ROMA. Soffrono più dei maschi di problemi alla tiroide (+500%), osteoporosi (+736%), cefalea ed emicrania (123%), sclerosi multipla (+200%), solo per citare alcune malattie. Dai 15 ai 54 anni consumano più farmaci degli uomini, eppure spesso sono escluse dalle sperimentazioni cliniche con conseguenze anche gravi in termini di effetti indesiderati (nelle donne giovani si arriva al doppio) e mancanza di efficacia.
E nel contesto internazionale l'Italia non brilla: nella graduatoria delle pari opportunità in in materia di salute, il Global Gender Gap Report del World Economic Forum mette la Penisola al 72esimo posto al mondo.

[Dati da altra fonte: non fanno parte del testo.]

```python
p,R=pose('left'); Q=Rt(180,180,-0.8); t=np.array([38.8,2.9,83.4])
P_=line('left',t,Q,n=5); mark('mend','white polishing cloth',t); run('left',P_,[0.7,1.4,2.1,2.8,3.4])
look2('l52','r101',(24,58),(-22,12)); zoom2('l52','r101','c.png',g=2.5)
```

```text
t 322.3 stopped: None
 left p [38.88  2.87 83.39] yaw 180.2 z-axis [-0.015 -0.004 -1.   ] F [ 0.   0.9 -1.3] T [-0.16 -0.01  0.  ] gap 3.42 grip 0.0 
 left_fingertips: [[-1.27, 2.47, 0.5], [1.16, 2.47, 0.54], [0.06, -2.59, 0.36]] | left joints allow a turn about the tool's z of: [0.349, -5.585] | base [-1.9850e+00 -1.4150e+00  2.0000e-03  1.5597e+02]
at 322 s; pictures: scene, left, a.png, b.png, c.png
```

Di questo si parlerà giovedì 13 marzo a Milano in Regione Lombardia, al convegno 'Tutta cuore e cervello.
La sclerosi laterale amiotrofica in un''ottica di genere', promosso da Istituto neurologico Besta, direzione generale Sanità ed Eupolis. Grazie all'attività di un Comitato unico di garanzia per le pari opportunità, la valorizzazione del benessere di chi lavora e contro le discriminazioni (Cug), "il nostro Istituto - sottolinea Alberto Guglielmo, presidente del Besta - si impegna da 6 anni a tenere alta l'attenzione su questo tema promuovendo questo evento.
Quest'anno il focus è sulla Sla, nella speranza che la ricerca su questa malattia – che colpisce circa 5 mila italiani – nota da più di 150 anni ma di cui sappiamo ancora poco, proceda sempre tenendo ben presenti le diverse caratteristiche ed esigenze di uomini e donne".
L'organismo maschile e quello femminile - spiegano gli addetti ai lavori - rispondono in modo diverso ai farmaci per diversità fisiologiche e anatomiche: le donne pesano meno, hanno una massa grassa maggiore e in generale più difficoltà nell'assorbimento gastrico dei farmaci. Spesso, poi, i sintomi di una stessa malattia possono essere diversi tra uomo e donna. Un esempio tipico è l'infarto: nella donna non si presenta quasi mai con il classico dolore toracico, ma con disturbi simil-influenzali che spesso non vengono riconosciuti (astenia, nausea, vomito, sudorazione profusa, dolore dorsale irradiato a braccia e collo).
Nonostante queste peculiarità, i farmaci sono sperimentati prevalentemente sugli uomini. Una scelta fatta in passato per ragioni etiche, per timore di una gravidanza durante il trial. Gli esperti chiamano però in causa anche ragioni economiche: le donne infatti non sono una categoria omogenea, perché la variabilità ormonale che caratterizza le diverse fasi della loro vita aumenta il numero dei campioni e prolunga la ricerca, gonfiandone i costi. Ma la mancanza di una sperimentazione clinica 'a misura di donna' ha a sua volta un costo: le reazioni avverse ai farmaci dai 35 ai 44 anni sono quasi doppie nelle femmine.
Gli specialisti del Besta ricordano alcuni casi di sperimentazioni 'dispari'. Tra gli anni '70 e '80, per proteggere madri in attesa e nascituri la Fda americana ha escluso le donne dagli studi clinici di fase III, fra cui uno sugli effetti dell'aspirina sulle malattie cardiovascolari in cui furono arruolati 22.071 uomini e nessuna donna. Idem per il Multiple Risk Factor Intervention Trial, condotto tra il 1973 e il 1982 per valutare i legami tra pressione, fumo, colesterolo e malattie coronariche: 12.866 uomini, zero donne. Nel Longitudinal Study sull'invecchiamento del National Institute on Aging di Baltimora (1958-1975) le donne erano escluse nonostante rappresentassero i 2 terzi degli over 65.
Infine, nel 1984 il primo studio sul ruolo degli estrogeni come possibile prevenzione delle malattie cardiache fu condotto solo sugli uomini, con gravi conseguenze in termini di tumori e femminilizzazione.